O jazz psicadélico dos britânicos foi a cola que uniu um round de concertos fragmentado entre os ritmos quentes do funaná dos Tubarões, a electrónica irrequieta de Mouse on Mars, o psicadelismo circular e empolgante dos Pharaoh Overlord e o noise caótico das Queen Bee Supergroup. No menos concorrido dos três dias fortes desta edição do renovado festival, pelo menos uma mão cheia de actuações bem conseguidas reforça a urgência da continuidade do Milhões de Festa como espaço privilegiado para a descoberta de novas sonoridades. As datas ainda não estão definidas (a experiência de trocar o final de Julho pelo início de Setembro terá sido um teste), mas ele voltará em 2019, garante a organização.

Longe do futuro, concentremo-nos na edição que findou este domingo, deixando caminho aberto para a recolha dos despojos. Entre os quatro palcos – distribuídos por dois recintos, a contar com a Piscina, e um maior que é Barcelos, onde também há concertos –, houve música que há-de ter eco na discografia e na vida de quem por lá passou.

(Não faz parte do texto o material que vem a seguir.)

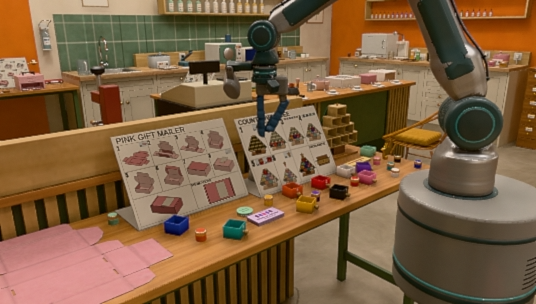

Kraut e noise desgovernado

Os Pharoah Overlord terão sido uma dessas descobertas. Os finlandeses não são mais do que uma reciclagem dos Circle, que dois dias antes já tinham passado pelo palco Milhões, mas numa versão puramente psicadélica assente nas premissas do krautrock e do experimentalismo. Os membros são os mesmos, só que aqui deixam toda a parafernália kitsch de lado e concentram-se apenas em rasgar terreno por instrumentais empolgantes e pegajosos, trilhados por guitarras circulares e uma secção rítmica composta por um baixo redondo e uma bateria a desfilar mantras contínuos. Esta é tocada por quatro braços que partilham o mesmo prato de choques – dois desses braços são de Mika Ratto, que nos Circle assume as teclas e a posição de vocalista principal.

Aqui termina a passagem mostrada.